As I walked into a store the other day, I saw that they already had Christmas decorations up.  Since school had just started and we hadn’t even gotten through the High Holy days, this was a little bit of a shocker.  Then a little bit of panic ran through me. Panic of the “holiday” season.  A hundred thoughts ran through my mind. Where am I going to get enough Chanukah candles for my family?  Where am I going to get enough Chanukah gelt for my family of seven (my in-laws always participate)?  How many school events are going to interfere with Chanukah?

OH!  The school!  My school district has a total of three Jewish students; all three are my children.  They teach Christmas around the world. They try as hard as they can to teach about Kwanzaa and Chanukah.  So, every year since RJ was in kindergarten, I go into the school for any teacher that asks (especially the teachers that have my children) and try to explain what Chanukah is: what the story is, how we celebrate, and what a chanukiah is.  Of course, I have to treat my children’s classes to latkes, donuts, gelt, and a game of dreidel. 

Like many of us in the community, I have a blended family.  I was raised in a Conservative Jewish household, and my husband was raised in a Christian household. I was raised in a household where I was taught that you buy someone a present because you saw something that reminded you of them, not because the calendar tells you to.
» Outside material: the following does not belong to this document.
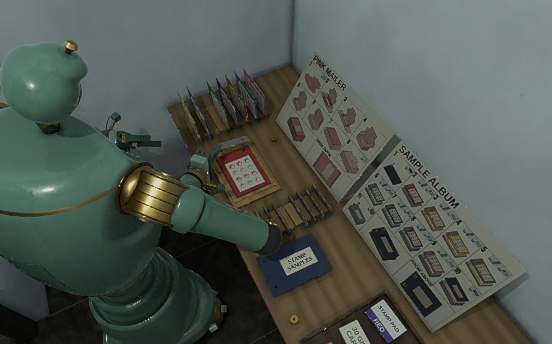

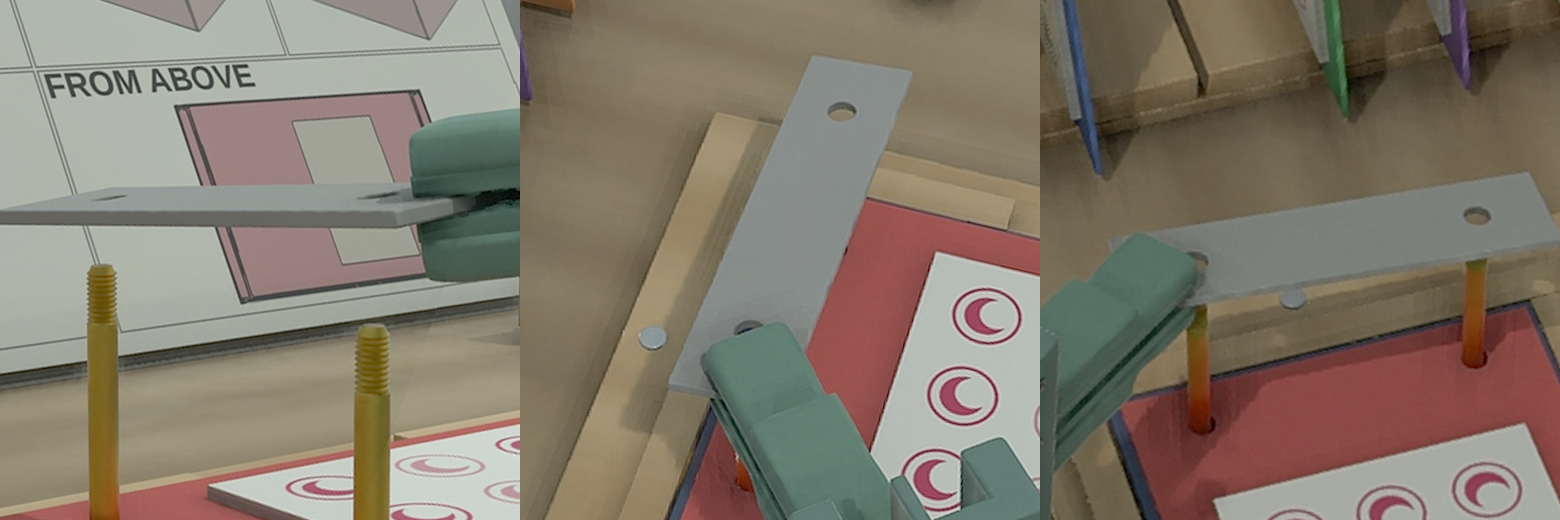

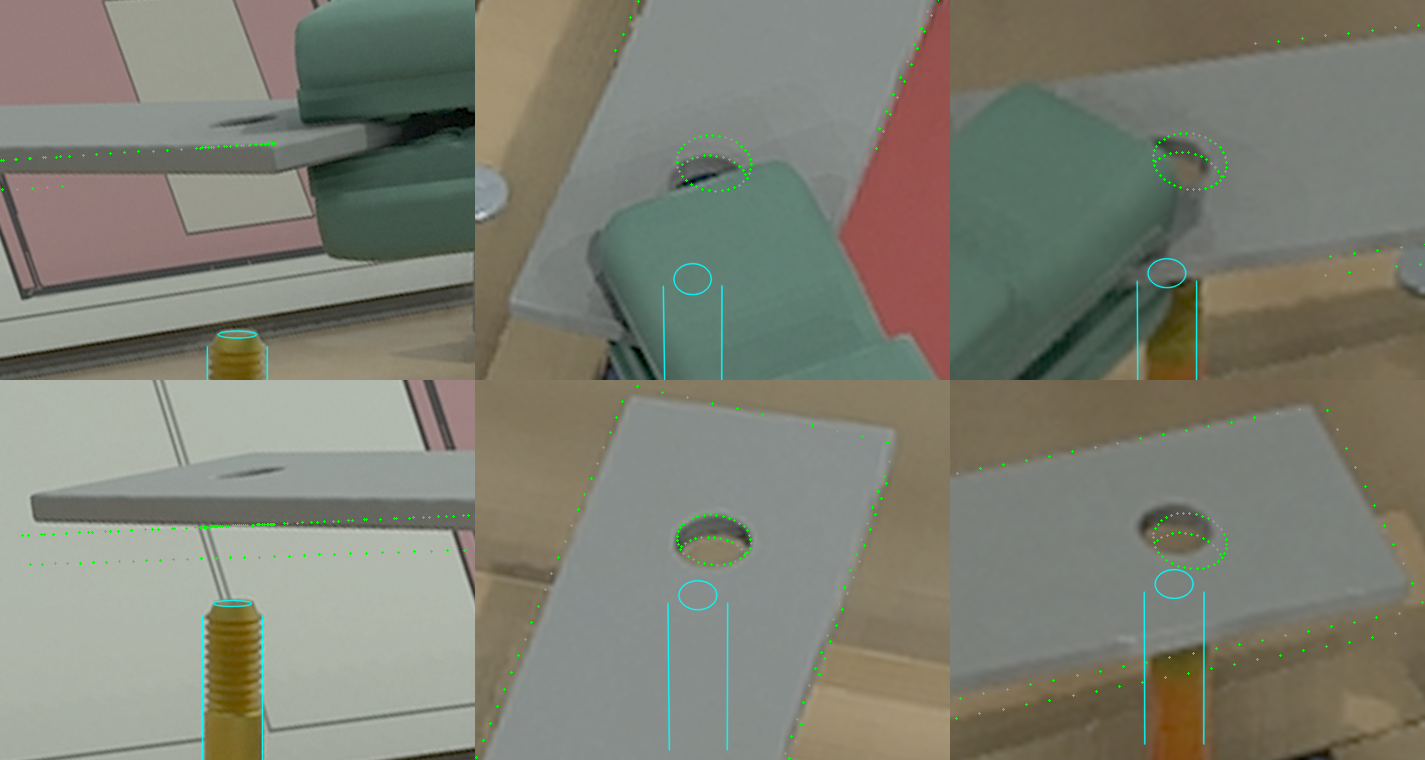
However, my husband was raised with presents being exchanged during the Christmas season. Even after twenty-some years of being with my husband and being so welcomed by his parents, Christmas is still foreign to me.  So the thought rises of how many Chanukah presents do I get my children?  Not really a true tradition of the holiday, but an American tradition since it falls so close to Christmas.  A lot of stress for a fun time of year.

As I drove home, I remembered when RJ was little. I had gotten him a remote control car for Chanukah.  He was so excited to get eight presents, one for each night. Little did he know that Ron and I had already agreed that we would do one Chanukah present since he was going to get a lot of other presents from his grandparents.  Not wanting to disappoint him, I took apart the car and gave him a different part each night, so on the final night he could enjoy his present.  That memory made me remember how joyous and fun the holiday is.
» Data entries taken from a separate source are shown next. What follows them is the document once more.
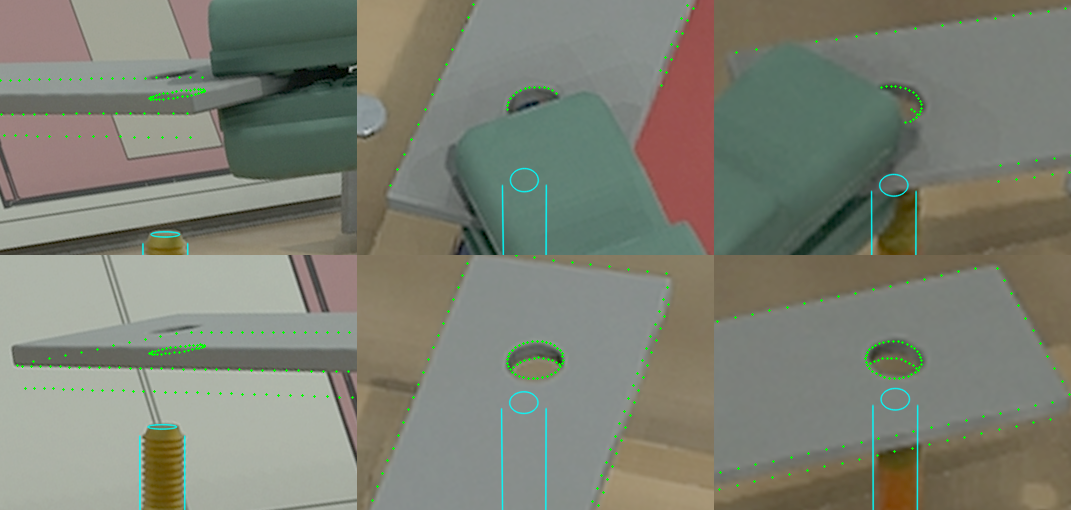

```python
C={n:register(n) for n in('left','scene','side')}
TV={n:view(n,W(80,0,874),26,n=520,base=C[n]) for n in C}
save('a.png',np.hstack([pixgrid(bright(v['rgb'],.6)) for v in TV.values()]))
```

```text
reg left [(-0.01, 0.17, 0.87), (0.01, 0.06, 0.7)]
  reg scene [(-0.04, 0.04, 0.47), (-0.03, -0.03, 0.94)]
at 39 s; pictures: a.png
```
Since we do not take ourselves very seriously, we have had many jokes through the years about celebrating both holidays.  There was a joke in my town for a few years that if you want to see a lot of Christmas lights go to the Jews’ house. (We live in a small town – everyone knows everyone and where they live.) We used to have a giant blow-up dreidel among the Christmas lights.  My kids had a small blue fake Christmas tree that they would decorate with silver ornaments.  They, of course, called it their Chanukah bush, so Hanukkah Harry would know where to leave their gifts.

Once I got home, I looked at the calendar and what a wonderful surprise!  For the first time in many years, the entire holiday of Chanukah falls during “winter break.”  No homework, no Christmas concerts at the school they need to participate in, no practices.  NO WORRIES.  So I look forward to lighting our candles, playing dreidel, and celebrating at our Temple Chanukah party. But most of all I look forward to celebrating the time with my family.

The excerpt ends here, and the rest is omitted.